Friday, July 8, 2011

Book Review: The Botanist and the Vintner


"The Botanist and the Vintner" is a detailed examination of phylloxera, written by Christy Campbell complete with maps and dates to chronicle the spread of the devastation. The subtitle, "How Wine was Saved for the World" is a tacit, perhaps overly ambitious promise that Campbell doesn't quite manage to keep. The book begins with a scene from the Napa and Sonoma grape growing regions in 1994, where use of an infra-red film camera and computer imagery showed the spread of phylloxera. Campbell intends to contrast this high tech sleuthing to what occurred in the late 1800's as European grape vines were attacked by an unknown malady. There are three parts to this book, Denial, Anger and Acceptance. In Denial, Campbell is setting the historical stage: One of the first places where a curious phenomenon occurred was in Ireland in 1867 where Malcolm Dunn, the head gardener to the Seventh Viscount Powerscourt, noticed the grape vines in the Viscount's glass grape-house turning red-brown and drying up and falling. This reference to Ireland is to remind us that in 1840, a mere two decades ago, the blight Phythoptora infestans destroyed all the potato fields leading to the Great Potato Famine. Names mentioned in the historical setting include Pasteur, Darwin, Planchon, Laliman, Riley, and Guyot. The historical setting also pinpoints ground-zero of the phylloxera occurrence in France.

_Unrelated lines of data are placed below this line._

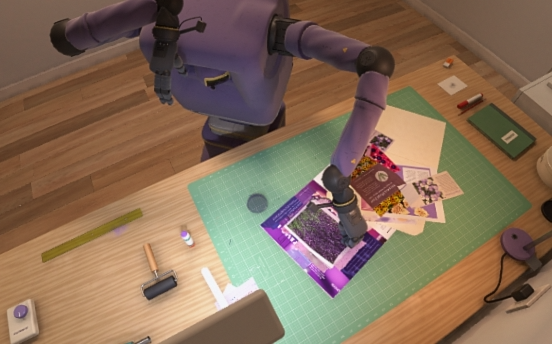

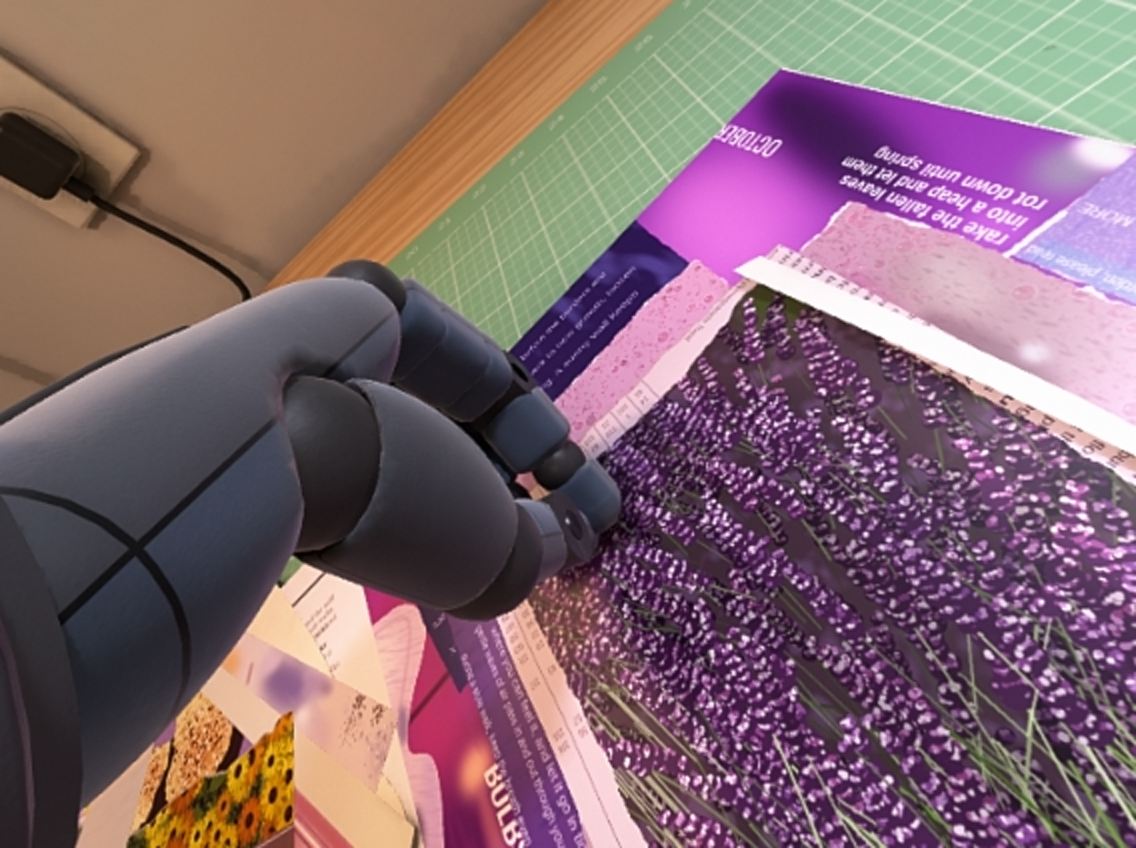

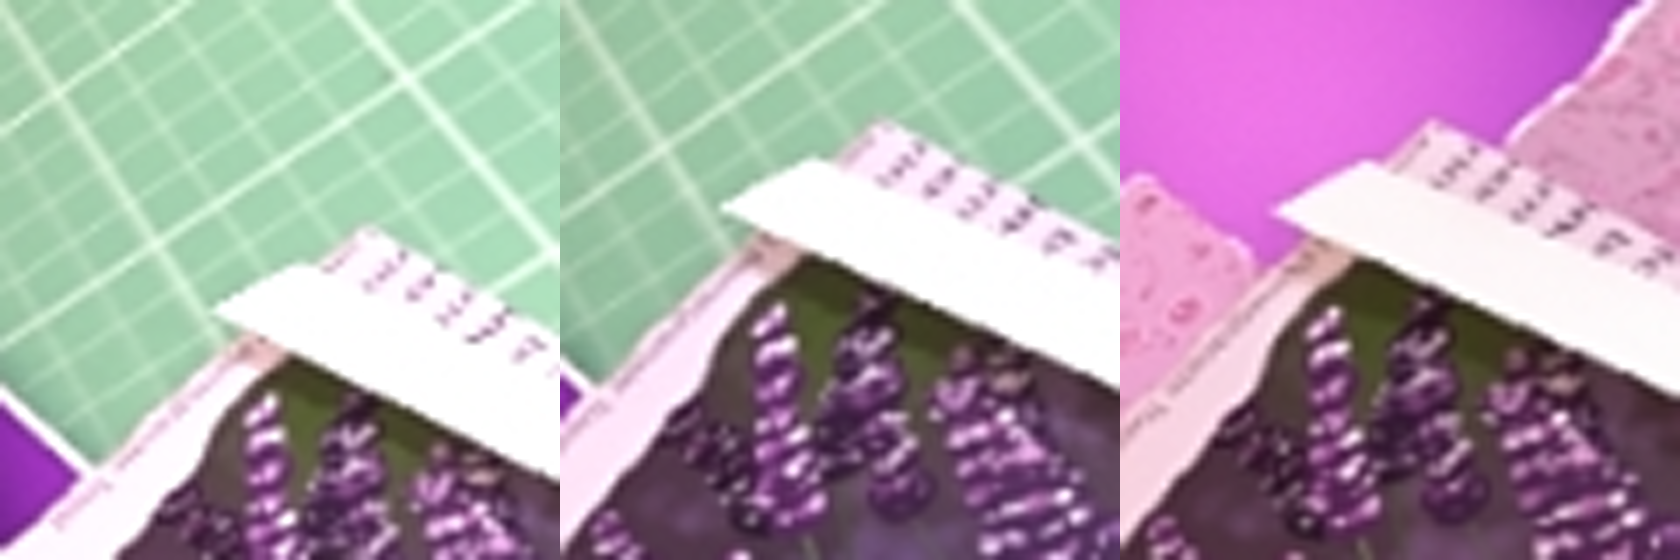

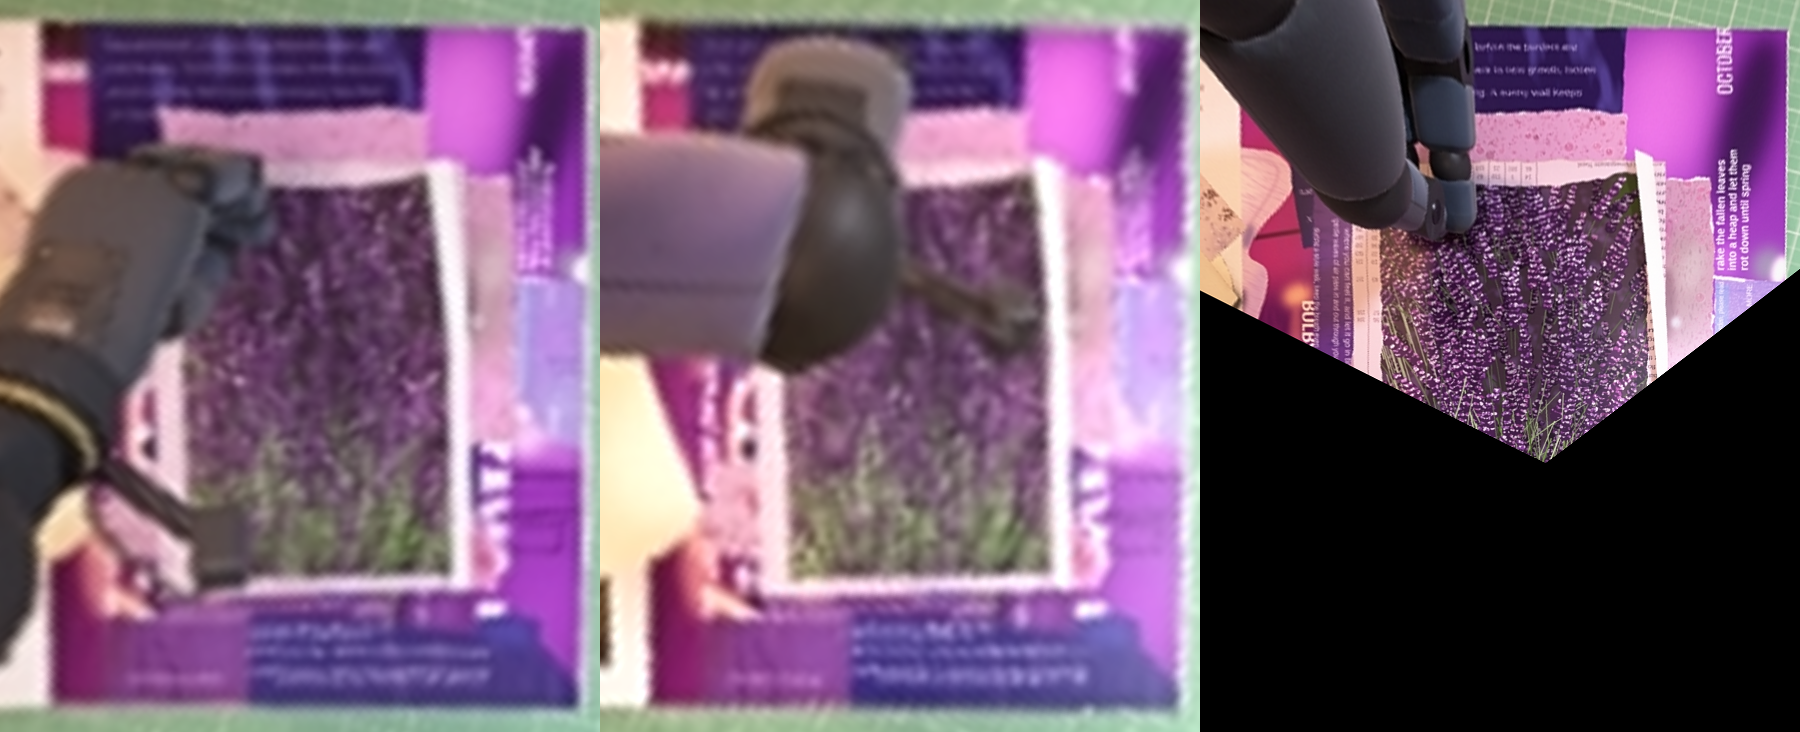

In Part II, Anger, while the battle against phylloxera was being waged, France and the Second Empire of Napoleon III was engaged in a war against Prussia and it's ally Germany. The artillery used against phylloxera in the beginning was carbon bisulphide, effective against insects as well as being a neurotoxin to humans. A decade passes as other chemical and biological controls were tried without showing any efficacy. Understanding the lifecycle of the causative agent, the aphid, Phylloxera vastatrix was in progress and investigations into using American rootstock were also underway.
In Part III, Acceptance, the phylloxera was now affecting not only France, but Spain, Portugal, Austria as well as Australia and California. It was a global plague. This is where Campbell's book fails for me because there is only one mention of Thomas Volnay Munson, the American whose work was critical in identifying varieties of rootstock that could provide resistance to phylloxera. I guess it is impossible to provide a comprehensive book about how wine was saved for the world. Perhaps Christy Campbell needs to write a sequel.